Encouragingly, Quayle believes modern slavery is now far higher on the corporate risk register of major food retailers than it was even six months ago. WISE, however, is a little more reserved in its judgement: the legal requirement to publish reports on slavery hasn’t yet kicked in for companies with a financial year ending before 31 March, so it doesn’t yet have a full picture on compliance. But WISE’s director of risk assessment, Cristina Talens, warns of “PR suicide” should any big company decide not to.
“I don’t think any company wants to be associated with modern slavery, and they have a vested interest in tackling it head on. When they do report, we will have a better picture of how the sector is approaching the problem. We have to remember that this is new legislation and the first year of annual reporting.”
Indeed, there are signs already that major grocery players are now taking this increasingly seriously. Tesco, for example, has overhauled its auditing procedure to better tackle slavery issues. The retailer said in its 2016 annual report: “Historically, our Ethical Trading programme was based on audits by independent companies, with action plans followed up by the same audit companies. We realised we could be even more effective by changing this model, particularly when the most important human rights challenges often occur in the lower tiers of long, global supply chains. As a result, we have been developing our own capability to identify human rights risk through a due diligence process that looks end to end in the supply chain and seeks to address systemic challenges, such as modern slavery, wherever they occur.”
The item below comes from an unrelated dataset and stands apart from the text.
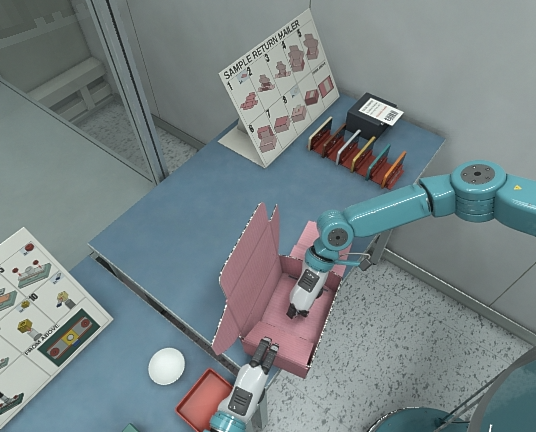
Waitrose and the John Lewis Partnership, meanwhile, published their first dedicated Human Rights and Modern Slavery Report in April. For this, Waitrose asked WISE to conduct a desk-based review of 2,000 horticultural suppliers across 92 countries, and is has now embarked on a three-year programme of modern slavery risk assessments focusing on three countries a year and up to 15 suppliers in each. The first began in Italy, moved to Spain and is now looking at suppliers in Britain. The next two years will cover Peru, Chile, Israel, Kenya, Argentina and Mexico. “Our second year has a more in-depth look at the tomato industry, where modern slavery risk has been reported, so there will be 25 sites covered in total,” says Talens, who is leading the work.
See also: Modern Slavery Act will require retailer pressure on suppliers
The scale of these assessments shows just how challenging and labour-intensive it is to unpick major grocery supply chains. But Waitrose responsible sourcing manager Amali Bunter says the retailer is learning a lot from the exercise and will be keen to share best practice across the industry.
Given how much effort some players are putting into tackling slavery, it’s important the government supports them through tough laws, enforcement and penalties, adds the British Retail Consortium. “We called on the government to make it a requirement that all businesses publish a statement on the steps they are taking to tackle modern slavery as part of the MSA because we need a clear, transparent system that challenges all companies to take action,” says head of sustainability Peter Andrews.
“We’ve long argued the greater the number of businesses engaged in the conversation around Modern Slavery the better chance we all stand of tackling it effectively.”